So, I worked a bit more with Webflow today, and there’s a lot of weirdness going on. For instance styles you cannot see in the editor, that can only be seen when publishing the page and inspecting the elements. The container element, the one that gets class w-container, works this way.
It’s incredibly hard to teach non-technical people how to use Webflow with such hidden and inconsistent behavior. I highly recommend that you set the styles visible and editable on the default elements users pick from the Add Elements functionality. That means: When a user picks a Container it should be possible to reset ALL styles to make it a div. There’s no way, except for the container icon, to tell that it has container styling on different break points.
Not sure if anyone at Webflow reads this, but I guess some of the idea with this software is to give users who doesn’t know anything about DOM,html,css, etc to be able to build semantically correct and somewhat clean pages. By e.g. mixing Section with the <section>
tag it gets incredibly confusing, and hard, for our developers to teach non-technical people about the web.

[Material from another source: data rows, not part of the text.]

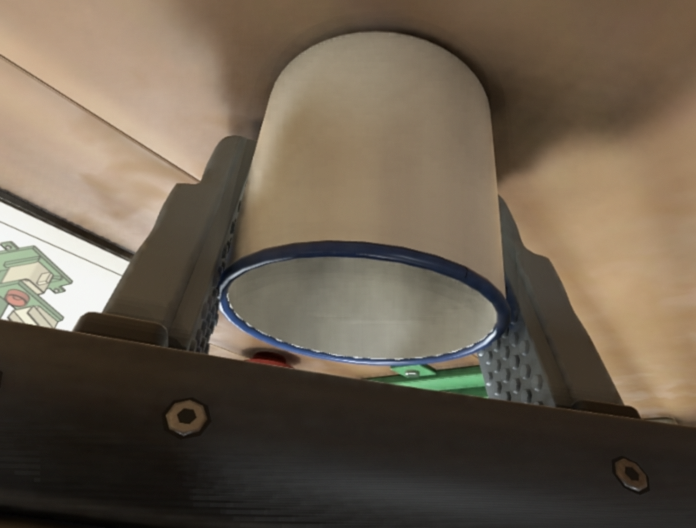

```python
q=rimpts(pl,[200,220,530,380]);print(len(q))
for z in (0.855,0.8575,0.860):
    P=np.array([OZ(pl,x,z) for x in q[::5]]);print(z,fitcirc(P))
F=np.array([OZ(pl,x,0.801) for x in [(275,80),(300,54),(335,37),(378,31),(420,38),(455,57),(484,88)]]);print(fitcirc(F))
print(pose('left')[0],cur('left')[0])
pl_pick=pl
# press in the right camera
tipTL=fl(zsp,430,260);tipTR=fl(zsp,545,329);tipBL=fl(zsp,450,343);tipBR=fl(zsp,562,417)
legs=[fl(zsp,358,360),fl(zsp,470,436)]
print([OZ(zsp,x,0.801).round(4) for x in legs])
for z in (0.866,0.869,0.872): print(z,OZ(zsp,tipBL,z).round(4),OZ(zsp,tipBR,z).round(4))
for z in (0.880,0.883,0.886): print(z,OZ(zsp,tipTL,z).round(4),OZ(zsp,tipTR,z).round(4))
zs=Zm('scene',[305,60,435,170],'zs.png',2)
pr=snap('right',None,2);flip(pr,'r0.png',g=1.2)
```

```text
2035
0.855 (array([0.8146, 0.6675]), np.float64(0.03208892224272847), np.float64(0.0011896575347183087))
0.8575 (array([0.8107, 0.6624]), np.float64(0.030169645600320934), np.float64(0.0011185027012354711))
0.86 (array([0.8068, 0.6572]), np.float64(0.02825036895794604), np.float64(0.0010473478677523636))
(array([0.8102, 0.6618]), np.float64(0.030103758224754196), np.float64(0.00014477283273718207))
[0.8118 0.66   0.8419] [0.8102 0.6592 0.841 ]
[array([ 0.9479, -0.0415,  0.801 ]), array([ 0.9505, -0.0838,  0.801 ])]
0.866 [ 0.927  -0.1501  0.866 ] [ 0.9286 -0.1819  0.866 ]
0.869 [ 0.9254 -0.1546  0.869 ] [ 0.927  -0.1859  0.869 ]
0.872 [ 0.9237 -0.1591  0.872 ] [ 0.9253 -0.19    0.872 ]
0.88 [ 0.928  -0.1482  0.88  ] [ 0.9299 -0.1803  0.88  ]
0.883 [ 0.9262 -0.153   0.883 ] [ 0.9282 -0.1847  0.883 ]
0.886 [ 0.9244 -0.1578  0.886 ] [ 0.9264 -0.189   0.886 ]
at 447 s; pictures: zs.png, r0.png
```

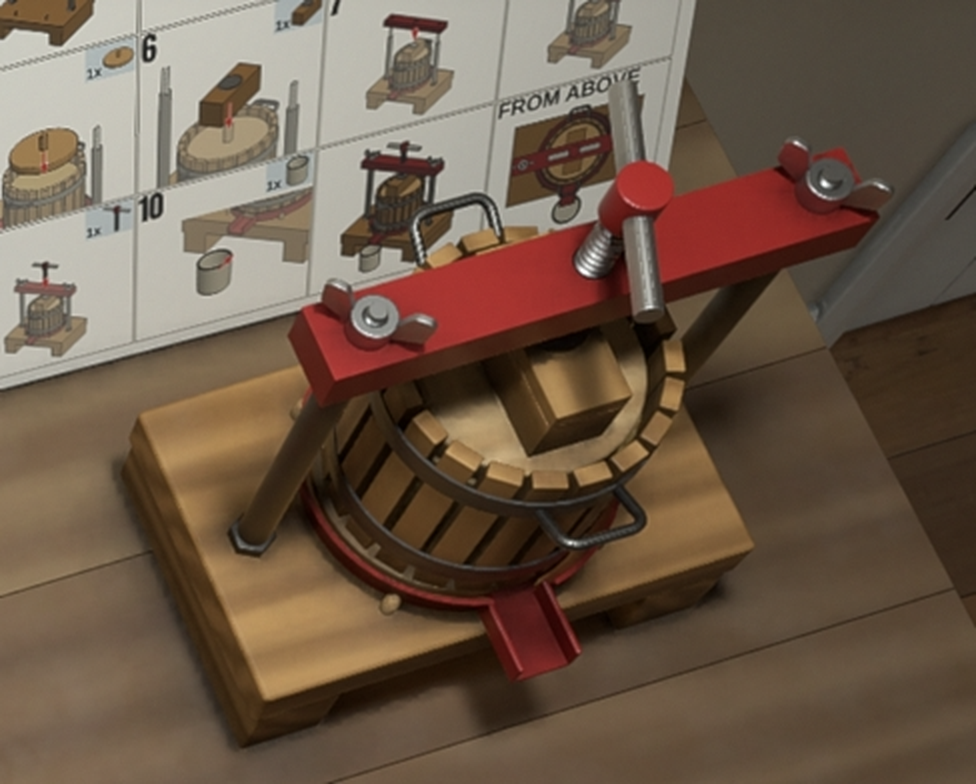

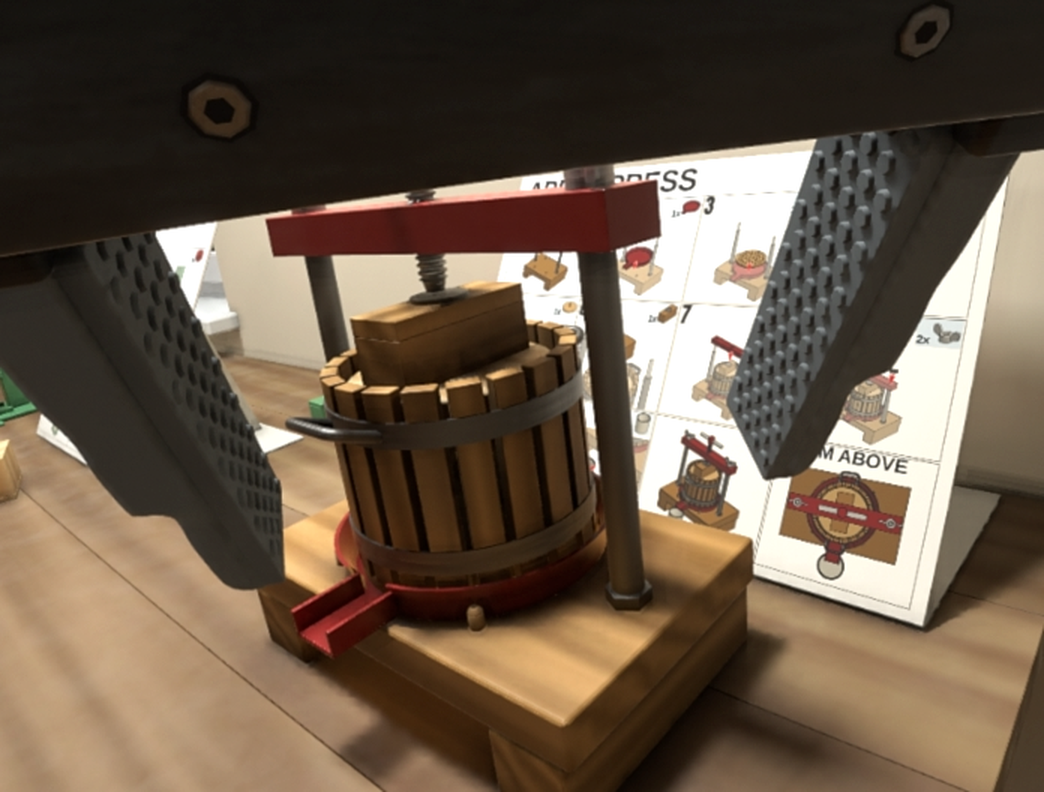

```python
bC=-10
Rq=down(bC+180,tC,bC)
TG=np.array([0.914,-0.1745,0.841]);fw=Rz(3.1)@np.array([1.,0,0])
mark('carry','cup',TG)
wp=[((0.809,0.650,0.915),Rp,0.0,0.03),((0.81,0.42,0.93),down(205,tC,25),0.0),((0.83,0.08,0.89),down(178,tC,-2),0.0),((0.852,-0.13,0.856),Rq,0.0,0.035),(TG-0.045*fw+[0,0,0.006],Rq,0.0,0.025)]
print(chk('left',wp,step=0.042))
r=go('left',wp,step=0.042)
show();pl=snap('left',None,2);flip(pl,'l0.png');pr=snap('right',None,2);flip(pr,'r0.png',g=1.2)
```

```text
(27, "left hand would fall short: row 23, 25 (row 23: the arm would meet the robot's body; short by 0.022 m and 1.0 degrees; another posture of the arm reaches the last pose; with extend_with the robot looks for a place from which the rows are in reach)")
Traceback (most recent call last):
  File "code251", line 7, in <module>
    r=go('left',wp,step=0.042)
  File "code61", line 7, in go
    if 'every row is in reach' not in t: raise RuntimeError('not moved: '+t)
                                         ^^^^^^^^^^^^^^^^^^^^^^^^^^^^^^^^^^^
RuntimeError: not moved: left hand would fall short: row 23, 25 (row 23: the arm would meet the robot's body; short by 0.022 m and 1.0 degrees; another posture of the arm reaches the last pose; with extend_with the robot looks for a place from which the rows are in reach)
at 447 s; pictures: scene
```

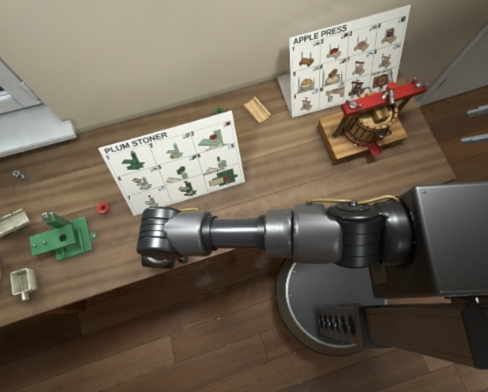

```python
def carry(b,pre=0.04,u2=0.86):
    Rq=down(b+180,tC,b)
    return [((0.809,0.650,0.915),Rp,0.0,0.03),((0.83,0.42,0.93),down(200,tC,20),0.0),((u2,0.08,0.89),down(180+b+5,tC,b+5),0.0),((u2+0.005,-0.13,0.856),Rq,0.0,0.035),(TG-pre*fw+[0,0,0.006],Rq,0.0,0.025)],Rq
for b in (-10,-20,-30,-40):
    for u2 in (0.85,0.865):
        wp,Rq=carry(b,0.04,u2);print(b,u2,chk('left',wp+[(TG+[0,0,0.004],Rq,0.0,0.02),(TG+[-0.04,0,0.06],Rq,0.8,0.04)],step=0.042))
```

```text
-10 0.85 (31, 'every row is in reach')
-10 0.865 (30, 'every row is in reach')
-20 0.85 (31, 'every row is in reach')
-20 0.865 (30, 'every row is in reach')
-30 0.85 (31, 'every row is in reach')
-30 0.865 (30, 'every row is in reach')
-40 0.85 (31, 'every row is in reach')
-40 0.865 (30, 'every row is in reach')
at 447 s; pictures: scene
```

You should really aim to build this software much more like the element inspector in a browser and let users see the actual classes, styles instead of building a weird hybrid between Figma, PowerPoint and a webpage editor that use odd and confusing terminology. Your users aren’t stupid, even though they don’t know what a div is (yet). If you talk to them like smart people, they will quickly learn what a div is, and be able to communicate with more professional web developers.